Have any of you used an external pr/marketing firm for your indie games?

I work for a digital marketing agency - but as far as I know we haven't had any indie game teams as clients, and what works for one industry won't necessarily work for another. I know this doesn't answer your question, but maybe this can provide some context for other answers:

Ultimately it comes down to identifying your goal(s) (usually sales, downloads, etc.) and driving traffic to your site/fb/app store page to meet those goals. That makes it sound a little sterile but ultimately there are people out there looking for games, so it's worth putting some thought into where those people are looking, what they're looking for, etc. so they can find you.

Some basics: Analytics: Plug google tag manager into your site, then add google analytics via tag manager.

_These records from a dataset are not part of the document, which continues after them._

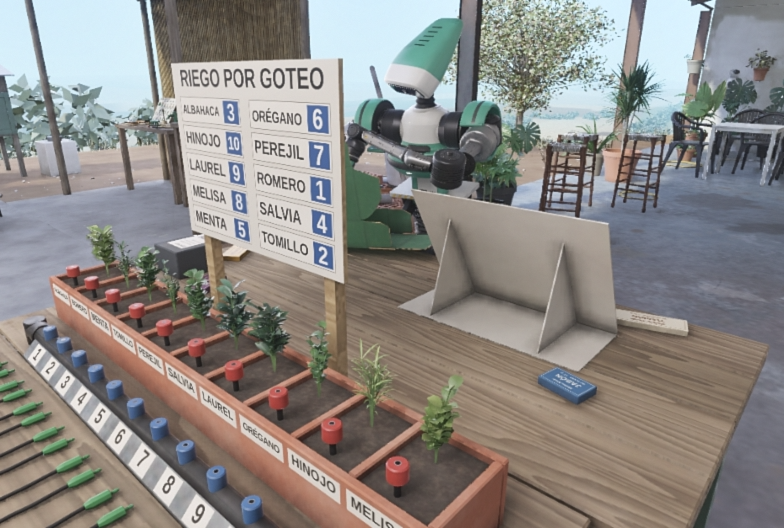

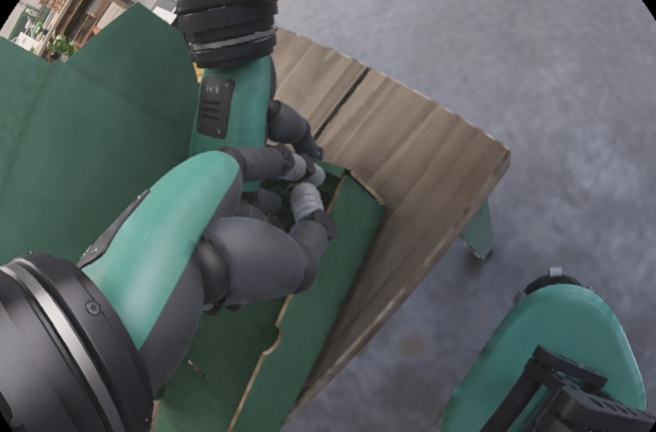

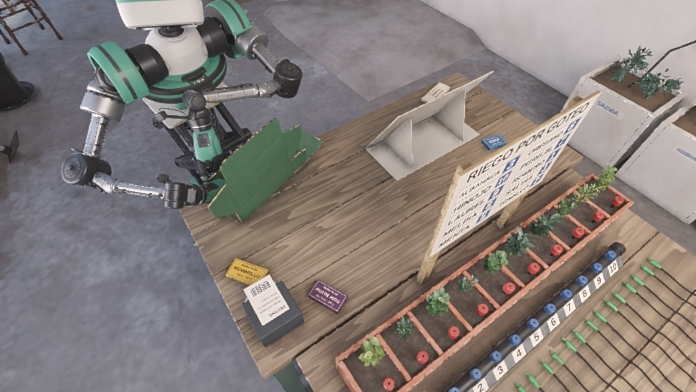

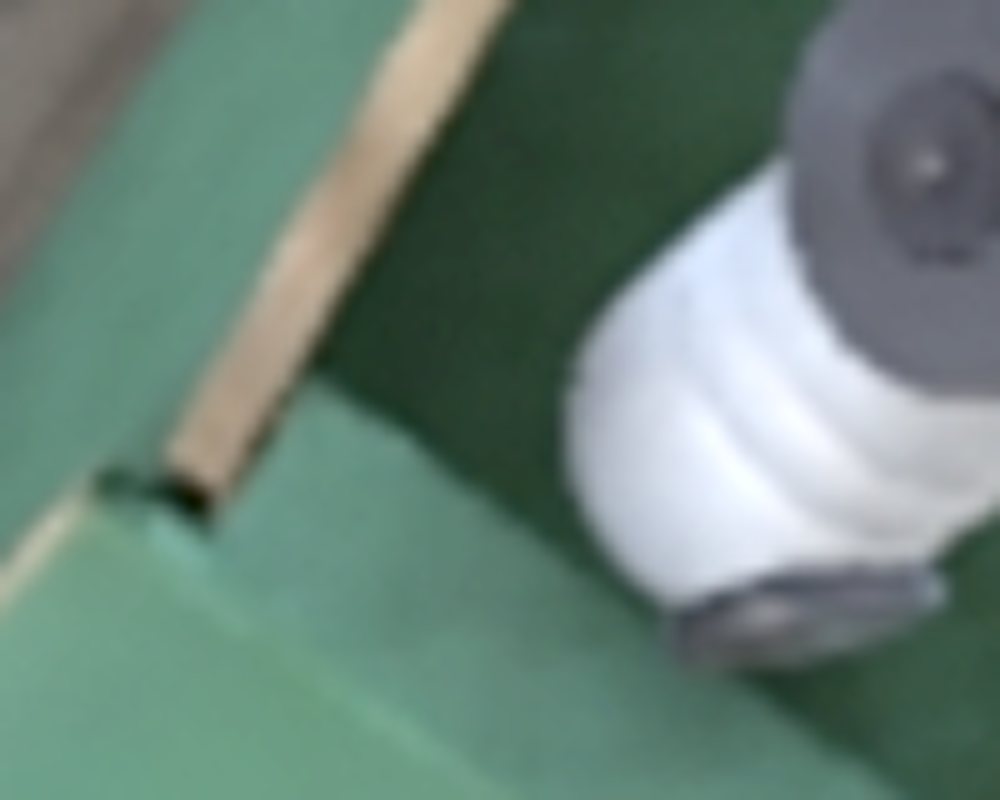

Do this first so you can see improvement.

Do some keyword research: Google's keyword planner is the de facto free tool to use for this. Make a list of terms that are relevant to you. Aim for high search volume, low competition. You'll refer back to this research in pretty much everything else you do.

Optimize your site for SEO: make sure the H1s, titles, content, etc. are relevant for the terms/phrases you researched.

Publish content: Write blogs, generate art, trailers, spotlights, etc. Create a calendar of content to publish. Try to squeeze as much out of each piece of content as possible (post it to various mediums, repost it after a month or two if relevant, experiment to see what is effective). For blog topics: could be on the tools your team uses, reflections on the dev process, a review of concept art -> finished product, etc.

Network: Get backlinks (links from other sites back to your site). It's probably the most important thing you can do, but also tends to be the most difficult. Offer to write guest blogs, do interviews, QAs, press releases, etc.

PPC (pay-per-click) ads: PPC usually means google ads - you'll write ads and bid for keywords, people will see them when they search for those keywords, then you pay when they click the ad. Great if you can get it to a point where $1 in equals $2 out, but can take a little (or a lot) of work to tweak the audience, keywords, etc. to get it to convert right.

If you (or other indie game folks for that matter) are interested, I'd be down to swap marketing work if you'd let me write up a case study about the project. It's worth it for us to get the experience in a relatively unknown vertical, and in the end it's a piece of content we can potentially publish elsewhere for mutual benefit. Just a thought.